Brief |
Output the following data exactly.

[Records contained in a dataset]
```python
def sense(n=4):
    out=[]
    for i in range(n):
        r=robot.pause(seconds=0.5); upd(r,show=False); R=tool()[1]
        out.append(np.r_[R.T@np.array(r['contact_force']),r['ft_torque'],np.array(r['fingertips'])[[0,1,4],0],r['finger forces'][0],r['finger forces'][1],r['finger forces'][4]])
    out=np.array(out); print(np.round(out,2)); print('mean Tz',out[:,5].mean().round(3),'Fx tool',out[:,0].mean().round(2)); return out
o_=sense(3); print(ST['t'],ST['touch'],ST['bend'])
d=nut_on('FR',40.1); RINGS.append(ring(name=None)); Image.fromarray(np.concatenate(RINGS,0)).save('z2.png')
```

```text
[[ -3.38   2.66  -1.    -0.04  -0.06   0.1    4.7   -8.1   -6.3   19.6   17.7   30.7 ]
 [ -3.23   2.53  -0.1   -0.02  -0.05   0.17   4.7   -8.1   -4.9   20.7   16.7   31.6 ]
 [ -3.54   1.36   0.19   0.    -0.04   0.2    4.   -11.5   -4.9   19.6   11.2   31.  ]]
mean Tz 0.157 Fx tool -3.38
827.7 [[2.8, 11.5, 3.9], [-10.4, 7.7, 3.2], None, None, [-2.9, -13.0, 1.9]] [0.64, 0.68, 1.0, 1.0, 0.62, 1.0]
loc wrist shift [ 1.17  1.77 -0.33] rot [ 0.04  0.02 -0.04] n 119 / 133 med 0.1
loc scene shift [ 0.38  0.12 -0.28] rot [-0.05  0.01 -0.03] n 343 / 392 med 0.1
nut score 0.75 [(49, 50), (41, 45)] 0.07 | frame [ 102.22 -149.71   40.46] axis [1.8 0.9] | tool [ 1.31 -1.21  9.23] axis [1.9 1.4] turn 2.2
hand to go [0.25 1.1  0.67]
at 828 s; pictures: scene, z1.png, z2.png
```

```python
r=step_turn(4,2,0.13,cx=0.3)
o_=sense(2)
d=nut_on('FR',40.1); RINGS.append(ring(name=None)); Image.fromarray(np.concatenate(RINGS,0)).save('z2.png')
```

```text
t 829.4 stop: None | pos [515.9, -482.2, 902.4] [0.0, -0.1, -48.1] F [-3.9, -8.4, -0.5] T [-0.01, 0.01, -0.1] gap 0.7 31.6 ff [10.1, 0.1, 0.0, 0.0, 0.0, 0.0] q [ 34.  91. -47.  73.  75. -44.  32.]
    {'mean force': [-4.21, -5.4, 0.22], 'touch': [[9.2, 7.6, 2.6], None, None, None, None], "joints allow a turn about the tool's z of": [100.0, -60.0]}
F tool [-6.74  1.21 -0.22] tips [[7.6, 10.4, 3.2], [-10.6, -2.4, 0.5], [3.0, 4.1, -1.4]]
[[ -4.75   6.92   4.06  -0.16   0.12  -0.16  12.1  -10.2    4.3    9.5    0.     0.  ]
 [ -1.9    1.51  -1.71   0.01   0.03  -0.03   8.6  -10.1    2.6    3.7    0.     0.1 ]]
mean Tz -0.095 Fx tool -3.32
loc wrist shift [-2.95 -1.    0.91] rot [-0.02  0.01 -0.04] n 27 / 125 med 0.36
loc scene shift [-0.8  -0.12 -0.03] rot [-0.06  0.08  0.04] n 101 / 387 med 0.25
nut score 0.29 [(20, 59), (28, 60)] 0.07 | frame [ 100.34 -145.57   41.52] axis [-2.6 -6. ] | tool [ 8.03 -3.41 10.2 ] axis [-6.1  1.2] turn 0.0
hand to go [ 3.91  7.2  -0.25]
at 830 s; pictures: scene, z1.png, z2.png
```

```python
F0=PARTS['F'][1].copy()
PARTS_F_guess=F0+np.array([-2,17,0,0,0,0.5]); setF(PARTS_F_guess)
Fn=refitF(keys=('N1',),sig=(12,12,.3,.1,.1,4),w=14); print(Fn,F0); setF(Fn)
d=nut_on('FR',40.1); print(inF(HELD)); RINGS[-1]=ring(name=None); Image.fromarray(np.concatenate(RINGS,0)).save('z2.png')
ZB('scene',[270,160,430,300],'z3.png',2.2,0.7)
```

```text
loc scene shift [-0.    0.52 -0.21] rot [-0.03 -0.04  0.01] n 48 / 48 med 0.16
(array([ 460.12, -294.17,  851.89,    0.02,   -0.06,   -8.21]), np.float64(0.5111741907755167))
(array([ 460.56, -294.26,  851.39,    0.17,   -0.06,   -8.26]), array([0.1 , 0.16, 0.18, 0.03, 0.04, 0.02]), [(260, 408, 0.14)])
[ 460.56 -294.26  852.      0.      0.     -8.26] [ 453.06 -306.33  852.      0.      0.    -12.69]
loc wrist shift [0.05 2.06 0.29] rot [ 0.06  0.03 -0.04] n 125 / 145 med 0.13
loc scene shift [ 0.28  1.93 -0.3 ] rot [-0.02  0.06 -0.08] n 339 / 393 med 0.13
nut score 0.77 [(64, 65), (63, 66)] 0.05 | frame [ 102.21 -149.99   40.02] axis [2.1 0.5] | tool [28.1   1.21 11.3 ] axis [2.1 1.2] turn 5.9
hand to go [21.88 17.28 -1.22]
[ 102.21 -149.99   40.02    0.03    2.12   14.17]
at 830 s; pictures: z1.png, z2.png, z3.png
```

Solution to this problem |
```python
def sense(n=4):
    out=[]
    for i in range(n):
        r=robot.pause(seconds=0.5); upd(r,show=False); R=tool()[1]
        out.append(np.r_[R.T@np.array(r['contact_force']),r['ft_torque'],np.array(r['fingertips'])[[0,1,4],0],r['finger forces'][0],r['finger forces'][1],r['finger forces'][4]])
    out=np.array(out); print(np.round(out,2)); print('mean Tz',out[:,5].mean().round(3),'Fx tool',out[:,0].mean().round(2)); return out
o_=sense(3); print(ST['t'],ST['touch'],ST['bend'])
d=nut_on('FR',40.1); RINGS.append(ring(name=None)); Image.fromarray(np.concatenate(RINGS,0)).save('z2.png')
```

```text
[[ -3.38   2.66  -1.    -0.04  -0.06   0.1    4.7   -8.1   -6.3   19.6   17.7   30.7 ]
 [ -3.23   2.53  -0.1   -0.02  -0.05   0.17   4.7   -8.1   -4.9   20.7   16.7   31.6 ]
 [ -3.54   1.36   0.19   0.    -0.04   0.2    4.   -11.5   -4.9   19.6   11.2   31.  ]]
mean Tz 0.157 Fx tool -3.38
827.7 [[2.8, 11.5, 3.9], [-10.4, 7.7, 3.2], None, None, [-2.9, -13.0, 1.9]] [0.64, 0.68, 1.0, 1.0, 0.62, 1.0]
loc wrist shift [ 1.17  1.77 -0.33] rot [ 0.04  0.02 -0.04] n 119 / 133 med 0.1
loc scene shift [ 0.38  0.12 -0.28] rot [-0.05  0.01 -0.03] n 343 / 392 med 0.1
nut score 0.75 [(49, 50), (41, 45)] 0.07 | frame [ 102.22 -149.71   40.46] axis [1.8 0.9] | tool [ 1.31 -1.21  9.23] axis [1.9 1.4] turn 2.2
hand to go [0.25 1.1  0.67]
at 828 s; pictures: scene, z1.png, z2.png
```

```python
r=step_turn(4,2,0.13,cx=0.3)
o_=sense(2)
d=nut_on('FR',40.1); RINGS.append(ring(name=None)); Image.fromarray(np.concatenate(RINGS,0)).save('z2.png')
```

```text
t 829.4 stop: None | pos [515.9, -482.2, 902.4] [0.0, -0.1, -48.1] F [-3.9, -8.4, -0.5] T [-0.01, 0.01, -0.1] gap 0.7 31.6 ff [10.1, 0.1, 0.0, 0.0, 0.0, 0.0] q [ 34.  91. -47.  73.  75. -44.  32.]
    {'mean force': [-4.21, -5.4, 0.22], 'touch': [[9.2, 7.6, 2.6], None, None, None, None], "joints allow a turn about the tool's z of": [100.0, -60.0]}
F tool [-6.74  1.21 -0.22] tips [[7.6, 10.4, 3.2], [-10.6, -2.4, 0.5], [3.0, 4.1, -1.4]]
[[ -4.75   6.92   4.06  -0.16   0.12  -0.16  12.1  -10.2    4.3    9.5    0.     0.  ]
 [ -1.9    1.51  -1.71   0.01   0.03  -0.03   8.6  -10.1    2.6    3.7    0.     0.1 ]]
mean Tz -0.095 Fx tool -3.32
loc wrist shift [-2.95 -1.    0.91] rot [-0.02  0.01 -0.04] n 27 / 125 med 0.36
loc scene shift [-0.8  -0.12 -0.03] rot [-0.06  0.08  0.04] n 101 / 387 med 0.25
nut score 0.29 [(20, 59), (28, 60)] 0.07 | frame [ 100.34 -145.57   41.52] axis [-2.6 -6. ] | tool [ 8.03 -3.41 10.2 ] axis [-6.1  1.2] turn 0.0
hand to go [ 3.91  7.2  -0.25]
at 830 s; pictures: scene, z1.png, z2.png
```

```python
F0=PARTS['F'][1].copy()
PARTS_F_guess=F0+np.array([-2,17,0,0,0,0.5]); setF(PARTS_F_guess)
Fn=refitF(keys=('N1',),sig=(12,12,.3,.1,.1,4),w=14); print(Fn,F0); setF(Fn)
d=nut_on('FR',40.1); print(inF(HELD)); RINGS[-1]=ring(name=None); Image.fromarray(np.concatenate(RINGS,0)).save('z2.png')
ZB('scene',[270,160,430,300],'z3.png',2.2,0.7)
```

```text
loc scene shift [-0.    0.52 -0.21] rot [-0.03 -0.04  0.01] n 48 / 48 med 0.16
(array([ 460.12, -294.17,  851.89,    0.02,   -0.06,   -8.21]), np.float64(0.5111741907755167))
(array([ 460.56, -294.26,  851.39,    0.17,   -0.06,   -8.26]), array([0.1 , 0.16, 0.18, 0.03, 0.04, 0.02]), [(260, 408, 0.14)])
[ 460.56 -294.26  852.      0.      0.     -8.26] [ 453.06 -306.33  852.      0.      0.    -12.69]
loc wrist shift [0.05 2.06 0.29] rot [ 0.06  0.03 -0.04] n 125 / 145 med 0.13
loc scene shift [ 0.28  1.93 -0.3 ] rot [-0.02  0.06 -0.08] n 339 / 393 med 0.13
nut score 0.77 [(64, 65), (63, 66)] 0.05 | frame [ 102.21 -149.99   40.02] axis [2.1 0.5] | tool [28.1   1.21 11.3 ] axis [2.1 1.2] turn 5.9
hand to go [21.88 17.28 -1.22]
[ 102.21 -149.99   40.02    0.03    2.12   14.17]
at 830 s; pictures: z1.png, z2.png, z3.png
```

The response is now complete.